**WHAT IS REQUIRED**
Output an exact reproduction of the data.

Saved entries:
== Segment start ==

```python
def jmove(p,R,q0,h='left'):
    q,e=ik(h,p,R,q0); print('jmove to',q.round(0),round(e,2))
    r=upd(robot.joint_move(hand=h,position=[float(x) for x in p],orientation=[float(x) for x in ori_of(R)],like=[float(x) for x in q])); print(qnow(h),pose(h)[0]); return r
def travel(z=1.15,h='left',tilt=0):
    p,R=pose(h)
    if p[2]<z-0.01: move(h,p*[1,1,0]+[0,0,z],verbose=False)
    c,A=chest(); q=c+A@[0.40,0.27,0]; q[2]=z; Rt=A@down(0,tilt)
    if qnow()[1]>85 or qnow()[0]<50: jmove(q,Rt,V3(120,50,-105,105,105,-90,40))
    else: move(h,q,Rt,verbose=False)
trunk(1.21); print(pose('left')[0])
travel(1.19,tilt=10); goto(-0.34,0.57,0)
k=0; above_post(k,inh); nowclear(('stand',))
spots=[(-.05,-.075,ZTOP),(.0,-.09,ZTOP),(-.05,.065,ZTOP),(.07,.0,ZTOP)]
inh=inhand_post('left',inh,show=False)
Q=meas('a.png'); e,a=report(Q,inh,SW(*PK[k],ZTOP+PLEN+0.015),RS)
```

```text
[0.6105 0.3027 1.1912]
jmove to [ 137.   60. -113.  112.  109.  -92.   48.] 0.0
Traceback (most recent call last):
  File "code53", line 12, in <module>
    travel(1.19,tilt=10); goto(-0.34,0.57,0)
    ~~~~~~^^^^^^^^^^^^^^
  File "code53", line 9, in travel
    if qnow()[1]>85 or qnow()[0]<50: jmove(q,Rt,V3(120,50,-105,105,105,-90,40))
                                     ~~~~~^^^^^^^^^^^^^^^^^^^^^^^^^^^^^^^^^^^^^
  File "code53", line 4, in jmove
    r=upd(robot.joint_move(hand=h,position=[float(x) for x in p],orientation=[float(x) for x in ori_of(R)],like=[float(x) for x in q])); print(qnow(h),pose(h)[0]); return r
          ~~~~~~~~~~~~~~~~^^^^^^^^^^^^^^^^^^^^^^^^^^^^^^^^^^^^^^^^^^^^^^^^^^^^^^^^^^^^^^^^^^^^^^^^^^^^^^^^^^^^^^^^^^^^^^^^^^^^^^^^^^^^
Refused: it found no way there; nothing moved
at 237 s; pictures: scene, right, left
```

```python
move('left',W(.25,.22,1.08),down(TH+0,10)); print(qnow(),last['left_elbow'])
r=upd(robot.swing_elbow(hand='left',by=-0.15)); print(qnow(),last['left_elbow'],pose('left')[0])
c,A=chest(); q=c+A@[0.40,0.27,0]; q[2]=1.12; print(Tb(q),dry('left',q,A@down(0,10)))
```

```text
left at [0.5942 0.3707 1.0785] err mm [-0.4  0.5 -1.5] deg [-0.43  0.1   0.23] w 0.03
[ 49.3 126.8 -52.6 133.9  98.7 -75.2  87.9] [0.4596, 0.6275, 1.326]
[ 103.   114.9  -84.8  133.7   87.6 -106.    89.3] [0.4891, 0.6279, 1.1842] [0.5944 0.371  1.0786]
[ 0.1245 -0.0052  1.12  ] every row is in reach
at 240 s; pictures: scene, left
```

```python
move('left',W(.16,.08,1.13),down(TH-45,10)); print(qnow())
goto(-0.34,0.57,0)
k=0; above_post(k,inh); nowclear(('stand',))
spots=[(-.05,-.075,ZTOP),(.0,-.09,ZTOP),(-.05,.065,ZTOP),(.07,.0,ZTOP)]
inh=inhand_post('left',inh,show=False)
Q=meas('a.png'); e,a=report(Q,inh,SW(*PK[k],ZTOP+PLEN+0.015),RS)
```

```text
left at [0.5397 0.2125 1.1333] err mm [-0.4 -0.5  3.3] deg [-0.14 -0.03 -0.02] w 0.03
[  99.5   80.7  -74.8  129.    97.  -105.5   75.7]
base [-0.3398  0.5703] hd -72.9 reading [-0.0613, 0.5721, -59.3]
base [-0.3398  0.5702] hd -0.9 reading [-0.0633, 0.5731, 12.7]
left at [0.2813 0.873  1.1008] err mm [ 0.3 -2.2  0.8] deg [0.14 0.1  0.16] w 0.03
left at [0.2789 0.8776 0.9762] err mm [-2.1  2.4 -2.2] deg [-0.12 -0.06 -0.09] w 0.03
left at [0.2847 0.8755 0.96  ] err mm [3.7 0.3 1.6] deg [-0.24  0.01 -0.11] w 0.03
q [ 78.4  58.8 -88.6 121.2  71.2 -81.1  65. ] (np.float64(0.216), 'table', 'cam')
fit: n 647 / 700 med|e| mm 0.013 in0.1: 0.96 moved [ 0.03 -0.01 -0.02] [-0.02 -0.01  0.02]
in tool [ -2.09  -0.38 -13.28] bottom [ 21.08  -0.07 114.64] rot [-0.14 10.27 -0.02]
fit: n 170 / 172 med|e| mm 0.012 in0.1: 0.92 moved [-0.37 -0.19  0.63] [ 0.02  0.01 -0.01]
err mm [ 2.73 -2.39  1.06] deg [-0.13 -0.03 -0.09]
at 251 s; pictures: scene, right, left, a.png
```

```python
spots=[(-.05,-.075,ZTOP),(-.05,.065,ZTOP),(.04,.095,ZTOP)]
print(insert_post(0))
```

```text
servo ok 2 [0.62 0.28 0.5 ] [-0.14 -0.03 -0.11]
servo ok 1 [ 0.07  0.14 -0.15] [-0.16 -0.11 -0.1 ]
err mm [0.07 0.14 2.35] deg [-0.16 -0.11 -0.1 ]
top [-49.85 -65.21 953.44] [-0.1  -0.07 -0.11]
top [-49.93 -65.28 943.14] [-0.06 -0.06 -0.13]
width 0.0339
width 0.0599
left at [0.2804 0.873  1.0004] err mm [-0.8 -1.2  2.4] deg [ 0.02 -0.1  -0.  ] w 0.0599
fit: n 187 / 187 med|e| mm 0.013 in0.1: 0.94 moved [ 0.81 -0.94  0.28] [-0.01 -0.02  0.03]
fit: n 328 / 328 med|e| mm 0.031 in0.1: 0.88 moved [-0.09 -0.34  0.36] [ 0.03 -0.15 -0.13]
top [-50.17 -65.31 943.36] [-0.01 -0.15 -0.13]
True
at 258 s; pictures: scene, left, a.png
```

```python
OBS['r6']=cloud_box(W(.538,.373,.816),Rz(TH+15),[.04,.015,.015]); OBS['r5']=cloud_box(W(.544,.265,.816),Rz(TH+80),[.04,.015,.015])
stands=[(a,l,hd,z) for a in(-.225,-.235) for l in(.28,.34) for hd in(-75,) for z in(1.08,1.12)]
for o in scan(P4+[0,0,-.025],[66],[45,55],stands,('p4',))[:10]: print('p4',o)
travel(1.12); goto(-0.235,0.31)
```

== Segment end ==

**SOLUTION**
```python
def jmove(p,R,q0,h='left'):
    q,e=ik(h,p,R,q0); print('jmove to',q.round(0),round(e,2))
    r=upd(robot.joint_move(hand=h,position=[float(x) for x in p],orientation=[float(x) for x in ori_of(R)],like=[float(x) for x in q])); print(qnow(h),pose(h)[0]); return r
def travel(z=1.15,h='left',tilt=0):
    p,R=pose(h)
    if p[2]<z-0.01: move(h,p*[1,1,0]+[0,0,z],verbose=False)
    c,A=chest(); q=c+A@[0.40,0.27,0]; q[2]=z; Rt=A@down(0,tilt)
    if qnow()[1]>85 or qnow()[0]<50: jmove(q,Rt,V3(120,50,-105,105,105,-90,40))
    else: move(h,q,Rt,verbose=False)
trunk(1.21); print(pose('left')[0])
travel(1.19,tilt=10); goto(-0.34,0.57,0)
k=0; above_post(k,inh); nowclear(('stand',))
spots=[(-.05,-.075,ZTOP),(.0,-.09,ZTOP),(-.05,.065,ZTOP),(.07,.0,ZTOP)]
inh=inhand_post('left',inh,show=False)
Q=meas('a.png'); e,a=report(Q,inh,SW(*PK[k],ZTOP+PLEN+0.015),RS)
```

```text
[0.6105 0.3027 1.1912]
jmove to [ 137.   60. -113.  112.  109.  -92.   48.] 0.0
Traceback (most recent call last):
  File "code53", line 12, in <module>
    travel(1.19,tilt=10); goto(-0.34,0.57,0)
    ~~~~~~^^^^^^^^^^^^^^
  File "code53", line 9, in travel
    if qnow()[1]>85 or qnow()[0]<50: jmove(q,Rt,V3(120,50,-105,105,105,-90,40))
                                     ~~~~~^^^^^^^^^^^^^^^^^^^^^^^^^^^^^^^^^^^^^
  File "code53", line 4, in jmove
    r=upd(robot.joint_move(hand=h,position=[float(x) for x in p],orientation=[float(x) for x in ori_of(R)],like=[float(x) for x in q])); print(qnow(h),pose(h)[0]); return r
          ~~~~~~~~~~~~~~~~^^^^^^^^^^^^^^^^^^^^^^^^^^^^^^^^^^^^^^^^^^^^^^^^^^^^^^^^^^^^^^^^^^^^^^^^^^^^^^^^^^^^^^^^^^^^^^^^^^^^^^^^^^^^
Refused: it found no way there; nothing moved
at 237 s; pictures: scene, right, left
```

```python
move('left',W(.25,.22,1.08),down(TH+0,10)); print(qnow(),last['left_elbow'])
r=upd(robot.swing_elbow(hand='left',by=-0.15)); print(qnow(),last['left_elbow'],pose('left')[0])
c,A=chest(); q=c+A@[0.40,0.27,0]; q[2]=1.12; print(Tb(q),dry('left',q,A@down(0,10)))
```

```text
left at [0.5942 0.3707 1.0785] err mm [-0.4  0.5 -1.5] deg [-0.43  0.1   0.23] w 0.03
[ 49.3 126.8 -52.6 133.9  98.7 -75.2  87.9] [0.4596, 0.6275, 1.326]
[ 103.   114.9  -84.8  133.7   87.6 -106.    89.3] [0.4891, 0.6279, 1.1842] [0.5944 0.371  1.0786]
[ 0.1245 -0.0052  1.12  ] every row is in reach
at 240 s; pictures: scene, left
```

```python
move('left',W(.16,.08,1.13),down(TH-45,10)); print(qnow())
goto(-0.34,0.57,0)
k=0; above_post(k,inh); nowclear(('stand',))
spots=[(-.05,-.075,ZTOP),(.0,-.09,ZTOP),(-.05,.065,ZTOP),(.07,.0,ZTOP)]
inh=inhand_post('left',inh,show=False)
Q=meas('a.png'); e,a=report(Q,inh,SW(*PK[k],ZTOP+PLEN+0.015),RS)
```

```text
left at [0.5397 0.2125 1.1333] err mm [-0.4 -0.5  3.3] deg [-0.14 -0.03 -0.02] w 0.03
[  99.5   80.7  -74.8  129.    97.  -105.5   75.7]
base [-0.3398  0.5703] hd -72.9 reading [-0.0613, 0.5721, -59.3]
base [-0.3398  0.5702] hd -0.9 reading [-0.0633, 0.5731, 12.7]
left at [0.2813 0.873  1.1008] err mm [ 0.3 -2.2  0.8] deg [0.14 0.1  0.16] w 0.03
left at [0.2789 0.8776 0.9762] err mm [-2.1  2.4 -2.2] deg [-0.12 -0.06 -0.09] w 0.03
left at [0.2847 0.8755 0.96  ] err mm [3.7 0.3 1.6] deg [-0.24  0.01 -0.11] w 0.03
q [ 78.4  58.8 -88.6 121.2  71.2 -81.1  65. ] (np.float64(0.216), 'table', 'cam')
fit: n 647 / 700 med|e| mm 0.013 in0.1: 0.96 moved [ 0.03 -0.01 -0.02] [-0.02 -0.01  0.02]
in tool [ -2.09  -0.38 -13.28] bottom [ 21.08  -0.07 114.64] rot [-0.14 10.27 -0.02]
fit: n 170 / 172 med|e| mm 0.012 in0.1: 0.92 moved [-0.37 -0.19  0.63] [ 0.02  0.01 -0.01]
err mm [ 2.73 -2.39  1.06] deg [-0.13 -0.03 -0.09]
at 251 s; pictures: scene, right, left, a.png
```

```python
spots=[(-.05,-.075,ZTOP),(-.05,.065,ZTOP),(.04,.095,ZTOP)]
print(insert_post(0))
```

```text
servo ok 2 [0.62 0.28 0.5 ] [-0.14 -0.03 -0.11]
servo ok 1 [ 0.07  0.14 -0.15] [-0.16 -0.11 -0.1 ]
err mm [0.07 0.14 2.35] deg [-0.16 -0.11 -0.1 ]
top [-49.85 -65.21 953.44] [-0.1  -0.07 -0.11]
top [-49.93 -65.28 943.14] [-0.06 -0.06 -0.13]
width 0.0339
width 0.0599
left at [0.2804 0.873  1.0004] err mm [-0.8 -1.2  2.4] deg [ 0.02 -0.1  -0.  ] w 0.0599
fit: n 187 / 187 med|e| mm 0.013 in0.1: 0.94 moved [ 0.81 -0.94  0.28] [-0.01 -0.02  0.03]
fit: n 328 / 328 med|e| mm 0.031 in0.1: 0.88 moved [-0.09 -0.34  0.36] [ 0.03 -0.15 -0.13]
top [-50.17 -65.31 943.36] [-0.01 -0.15 -0.13]
True
at 258 s; pictures: scene, left, a.png
```

```python
OBS['r6']=cloud_box(W(.538,.373,.816),Rz(TH+15),[.04,.015,.015]); OBS['r5']=cloud_box(W(.544,.265,.816),Rz(TH+80),[.04,.015,.015])
stands=[(a,l,hd,z) for a in(-.225,-.235) for l in(.28,.34) for hd in(-75,) for z in(1.08,1.12)]
for o in scan(P4+[0,0,-.025],[66],[45,55],stands,('p4',))[:10]: print('p4',o)
travel(1.12); goto(-0.235,0.31)
```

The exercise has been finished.